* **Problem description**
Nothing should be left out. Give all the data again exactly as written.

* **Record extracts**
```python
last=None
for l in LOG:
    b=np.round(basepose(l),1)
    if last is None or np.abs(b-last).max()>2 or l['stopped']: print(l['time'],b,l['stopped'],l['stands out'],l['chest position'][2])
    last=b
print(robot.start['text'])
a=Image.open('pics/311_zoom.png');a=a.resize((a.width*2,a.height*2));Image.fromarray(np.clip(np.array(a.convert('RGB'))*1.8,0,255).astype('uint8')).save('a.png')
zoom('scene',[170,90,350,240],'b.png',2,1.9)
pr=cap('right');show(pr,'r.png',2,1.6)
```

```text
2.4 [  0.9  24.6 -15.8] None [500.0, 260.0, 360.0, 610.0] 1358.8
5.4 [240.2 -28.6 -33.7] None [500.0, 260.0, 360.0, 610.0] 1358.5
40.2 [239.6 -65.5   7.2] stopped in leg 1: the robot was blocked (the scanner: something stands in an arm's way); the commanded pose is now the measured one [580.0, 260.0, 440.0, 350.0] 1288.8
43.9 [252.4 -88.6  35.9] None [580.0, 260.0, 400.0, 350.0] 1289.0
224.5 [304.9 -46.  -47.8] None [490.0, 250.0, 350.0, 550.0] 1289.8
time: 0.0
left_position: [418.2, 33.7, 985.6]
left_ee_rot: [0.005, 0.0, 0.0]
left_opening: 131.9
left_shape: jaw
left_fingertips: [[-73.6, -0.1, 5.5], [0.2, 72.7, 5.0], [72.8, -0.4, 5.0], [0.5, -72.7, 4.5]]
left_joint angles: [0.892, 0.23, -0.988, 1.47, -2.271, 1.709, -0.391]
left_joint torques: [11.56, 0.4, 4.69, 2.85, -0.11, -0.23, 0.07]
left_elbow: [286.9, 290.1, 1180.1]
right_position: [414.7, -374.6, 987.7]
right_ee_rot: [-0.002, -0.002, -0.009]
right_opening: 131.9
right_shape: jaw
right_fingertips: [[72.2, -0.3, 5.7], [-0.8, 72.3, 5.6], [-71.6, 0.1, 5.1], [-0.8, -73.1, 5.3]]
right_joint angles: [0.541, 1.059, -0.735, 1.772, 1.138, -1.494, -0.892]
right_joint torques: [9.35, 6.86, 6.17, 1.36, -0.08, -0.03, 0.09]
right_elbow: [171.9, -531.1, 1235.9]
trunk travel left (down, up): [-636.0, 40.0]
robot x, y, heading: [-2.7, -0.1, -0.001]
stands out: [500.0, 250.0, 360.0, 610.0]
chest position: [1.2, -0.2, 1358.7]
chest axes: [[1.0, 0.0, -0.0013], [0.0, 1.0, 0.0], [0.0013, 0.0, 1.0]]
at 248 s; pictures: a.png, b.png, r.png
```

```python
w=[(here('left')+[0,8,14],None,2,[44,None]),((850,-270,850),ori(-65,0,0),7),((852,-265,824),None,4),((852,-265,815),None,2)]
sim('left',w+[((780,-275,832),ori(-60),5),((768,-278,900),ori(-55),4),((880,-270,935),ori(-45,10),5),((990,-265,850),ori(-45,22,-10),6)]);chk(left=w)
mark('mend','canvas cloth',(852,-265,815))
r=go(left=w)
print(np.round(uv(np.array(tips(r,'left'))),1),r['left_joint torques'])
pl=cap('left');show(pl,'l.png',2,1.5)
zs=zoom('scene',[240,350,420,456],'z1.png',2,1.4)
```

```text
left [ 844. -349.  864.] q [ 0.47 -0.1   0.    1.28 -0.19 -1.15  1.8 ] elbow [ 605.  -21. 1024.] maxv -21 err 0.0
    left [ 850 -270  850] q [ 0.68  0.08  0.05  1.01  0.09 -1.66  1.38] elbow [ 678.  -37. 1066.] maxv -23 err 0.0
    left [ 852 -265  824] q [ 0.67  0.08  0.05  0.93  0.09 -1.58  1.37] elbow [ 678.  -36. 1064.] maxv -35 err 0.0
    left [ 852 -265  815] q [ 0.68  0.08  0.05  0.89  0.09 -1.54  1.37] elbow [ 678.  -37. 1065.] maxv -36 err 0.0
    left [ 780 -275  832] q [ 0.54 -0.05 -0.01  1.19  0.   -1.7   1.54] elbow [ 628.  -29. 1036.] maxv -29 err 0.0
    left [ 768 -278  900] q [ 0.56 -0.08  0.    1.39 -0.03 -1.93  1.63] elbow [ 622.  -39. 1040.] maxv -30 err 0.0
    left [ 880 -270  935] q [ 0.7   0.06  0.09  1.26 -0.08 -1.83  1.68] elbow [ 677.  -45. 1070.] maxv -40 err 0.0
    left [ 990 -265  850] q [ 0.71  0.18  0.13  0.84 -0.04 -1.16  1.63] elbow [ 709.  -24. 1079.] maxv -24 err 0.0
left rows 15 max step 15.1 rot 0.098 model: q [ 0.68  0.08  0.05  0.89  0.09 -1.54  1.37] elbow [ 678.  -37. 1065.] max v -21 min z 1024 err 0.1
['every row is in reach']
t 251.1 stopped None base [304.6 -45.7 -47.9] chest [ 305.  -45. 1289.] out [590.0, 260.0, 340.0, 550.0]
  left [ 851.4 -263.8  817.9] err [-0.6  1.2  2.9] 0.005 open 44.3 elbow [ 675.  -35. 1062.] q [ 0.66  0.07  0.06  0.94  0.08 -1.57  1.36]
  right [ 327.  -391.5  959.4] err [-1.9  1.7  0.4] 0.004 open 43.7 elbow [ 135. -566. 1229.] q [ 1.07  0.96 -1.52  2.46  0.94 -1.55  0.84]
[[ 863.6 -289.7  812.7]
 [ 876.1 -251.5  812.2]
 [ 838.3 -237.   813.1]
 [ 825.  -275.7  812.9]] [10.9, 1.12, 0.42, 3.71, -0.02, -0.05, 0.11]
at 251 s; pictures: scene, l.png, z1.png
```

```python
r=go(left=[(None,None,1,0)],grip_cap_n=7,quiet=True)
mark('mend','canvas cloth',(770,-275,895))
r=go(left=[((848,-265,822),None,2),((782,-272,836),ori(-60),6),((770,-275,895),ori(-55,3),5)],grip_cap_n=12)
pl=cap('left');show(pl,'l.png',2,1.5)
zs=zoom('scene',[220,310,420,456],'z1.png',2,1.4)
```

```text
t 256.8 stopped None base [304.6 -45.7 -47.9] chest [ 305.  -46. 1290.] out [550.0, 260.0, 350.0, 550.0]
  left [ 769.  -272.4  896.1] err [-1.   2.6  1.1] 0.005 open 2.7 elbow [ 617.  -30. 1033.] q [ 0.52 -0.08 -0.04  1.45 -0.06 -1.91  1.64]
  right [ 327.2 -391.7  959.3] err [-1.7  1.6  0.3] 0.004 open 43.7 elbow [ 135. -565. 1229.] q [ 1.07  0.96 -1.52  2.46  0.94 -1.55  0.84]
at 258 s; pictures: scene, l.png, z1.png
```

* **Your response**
```python
last=None
for l in LOG:
    b=np.round(basepose(l),1)
    if last is None or np.abs(b-last).max()>2 or l['stopped']: print(l['time'],b,l['stopped'],l['stands out'],l['chest position'][2])
    last=b
print(robot.start['text'])
a=Image.open('pics/311_zoom.png');a=a.resize((a.width*2,a.height*2));Image.fromarray(np.clip(np.array(a.convert('RGB'))*1.8,0,255).astype('uint8')).save('a.png')
zoom('scene',[170,90,350,240],'b.png',2,1.9)
pr=cap('right');show(pr,'r.png',2,1.6)
```

```text
2.4 [  0.9  24.6 -15.8] None [500.0, 260.0, 360.0, 610.0] 1358.8
5.4 [240.2 -28.6 -33.7] None [500.0, 260.0, 360.0, 610.0] 1358.5
40.2 [239.6 -65.5   7.2] stopped in leg 1: the robot was blocked (the scanner: something stands in an arm's way); the commanded pose is now the measured one [580.0, 260.0, 440.0, 350.0] 1288.8
43.9 [252.4 -88.6  35.9] None [580.0, 260.0, 400.0, 350.0] 1289.0
224.5 [304.9 -46.  -47.8] None [490.0, 250.0, 350.0, 550.0] 1289.8
time: 0.0
left_position: [418.2, 33.7, 985.6]
left_ee_rot: [0.005, 0.0, 0.0]
left_opening: 131.9
left_shape: jaw
left_fingertips: [[-73.6, -0.1, 5.5], [0.2, 72.7, 5.0], [72.8, -0.4, 5.0], [0.5, -72.7, 4.5]]
left_joint angles: [0.892, 0.23, -0.988, 1.47, -2.271, 1.709, -0.391]
left_joint torques: [11.56, 0.4, 4.69, 2.85, -0.11, -0.23, 0.07]
left_elbow: [286.9, 290.1, 1180.1]
right_position: [414.7, -374.6, 987.7]
right_ee_rot: [-0.002, -0.002, -0.009]
right_opening: 131.9
right_shape: jaw
right_fingertips: [[72.2, -0.3, 5.7], [-0.8, 72.3, 5.6], [-71.6, 0.1, 5.1], [-0.8, -73.1, 5.3]]
right_joint angles: [0.541, 1.059, -0.735, 1.772, 1.138, -1.494, -0.892]
right_joint torques: [9.35, 6.86, 6.17, 1.36, -0.08, -0.03, 0.09]
right_elbow: [171.9, -531.1, 1235.9]
trunk travel left (down, up): [-636.0, 40.0]
robot x, y, heading: [-2.7, -0.1, -0.001]
stands out: [500.0, 250.0, 360.0, 610.0]
chest position: [1.2, -0.2, 1358.7]
chest axes: [[1.0, 0.0, -0.0013], [0.0, 1.0, 0.0], [0.0013, 0.0, 1.0]]
at 248 s; pictures: a.png, b.png, r.png
```

```python
w=[(here('left')+[0,8,14],None,2,[44,None]),((850,-270,850),ori(-65,0,0),7),((852,-265,824),None,4),((852,-265,815),None,2)]
sim('left',w+[((780,-275,832),ori(-60),5),((768,-278,900),ori(-55),4),((880,-270,935),ori(-45,10),5),((990,-265,850),ori(-45,22,-10),6)]);chk(left=w)
mark('mend','canvas cloth',(852,-265,815))
r=go(left=w)
print(np.round(uv(np.array(tips(r,'left'))),1),r['left_joint torques'])
pl=cap('left');show(pl,'l.png',2,1.5)
zs=zoom('scene',[240,350,420,456],'z1.png',2,1.4)
```

```text
left [ 844. -349.  864.] q [ 0.47 -0.1   0.    1.28 -0.19 -1.15  1.8 ] elbow [ 605.  -21. 1024.] maxv -21 err 0.0
    left [ 850 -270  850] q [ 0.68  0.08  0.05  1.01  0.09 -1.66  1.38] elbow [ 678.  -37. 1066.] maxv -23 err 0.0
    left [ 852 -265  824] q [ 0.67  0.08  0.05  0.93  0.09 -1.58  1.37] elbow [ 678.  -36. 1064.] maxv -35 err 0.0
    left [ 852 -265  815] q [ 0.68  0.08  0.05  0.89  0.09 -1.54  1.37] elbow [ 678.  -37. 1065.] maxv -36 err 0.0
    left [ 780 -275  832] q [ 0.54 -0.05 -0.01  1.19  0.   -1.7   1.54] elbow [ 628.  -29. 1036.] maxv -29 err 0.0
    left [ 768 -278  900] q [ 0.56 -0.08  0.    1.39 -0.03 -1.93  1.63] elbow [ 622.  -39. 1040.] maxv -30 err 0.0
    left [ 880 -270  935] q [ 0.7   0.06  0.09  1.26 -0.08 -1.83  1.68] elbow [ 677.  -45. 1070.] maxv -40 err 0.0
    left [ 990 -265  850] q [ 0.71  0.18  0.13  0.84 -0.04 -1.16  1.63] elbow [ 709.  -24. 1079.] maxv -24 err 0.0
left rows 15 max step 15.1 rot 0.098 model: q [ 0.68  0.08  0.05  0.89  0.09 -1.54  1.37] elbow [ 678.  -37. 1065.] max v -21 min z 1024 err 0.1
['every row is in reach']
t 251.1 stopped None base [304.6 -45.7 -47.9] chest [ 305.  -45. 1289.] out [590.0, 260.0, 340.0, 550.0]
  left [ 851.4 -263.8  817.9] err [-0.6  1.2  2.9] 0.005 open 44.3 elbow [ 675.  -35. 1062.] q [ 0.66  0.07  0.06  0.94  0.08 -1.57  1.36]
  right [ 327.  -391.5  959.4] err [-1.9  1.7  0.4] 0.004 open 43.7 elbow [ 135. -566. 1229.] q [ 1.07  0.96 -1.52  2.46  0.94 -1.55  0.84]
[[ 863.6 -289.7  812.7]
 [ 876.1 -251.5  812.2]
 [ 838.3 -237.   813.1]
 [ 825.  -275.7  812.9]] [10.9, 1.12, 0.42, 3.71, -0.02, -0.05, 0.11]
at 251 s; pictures: scene, l.png, z1.png
```

```python
r=go(left=[(None,None,1,0)],grip_cap_n=7,quiet=True)
mark('mend','canvas cloth',(770,-275,895))
r=go(left=[((848,-265,822),None,2),((782,-272,836),ori(-60),6),((770,-275,895),ori(-55,3),5)],grip_cap_n=12)
pl=cap('left');show(pl,'l.png',2,1.5)
zs=zoom('scene',[220,310,420,456],'z1.png',2,1.4)
```

```text
t 256.8 stopped None base [304.6 -45.7 -47.9] chest [ 305.  -46. 1290.] out [550.0, 260.0, 350.0, 550.0]
  left [ 769.  -272.4  896.1] err [-1.   2.6  1.1] 0.005 open 2.7 elbow [ 617.  -30. 1033.] q [ 0.52 -0.08 -0.04  1.45 -0.06 -1.91  1.64]
  right [ 327.2 -391.7  959.3] err [-1.7  1.6  0.3] 0.004 open 43.7 elbow [ 135. -565. 1229.] q [ 1.07  0.96 -1.52  2.46  0.94 -1.55  0.84]
at 258 s; pictures: scene, l.png, z1.png
```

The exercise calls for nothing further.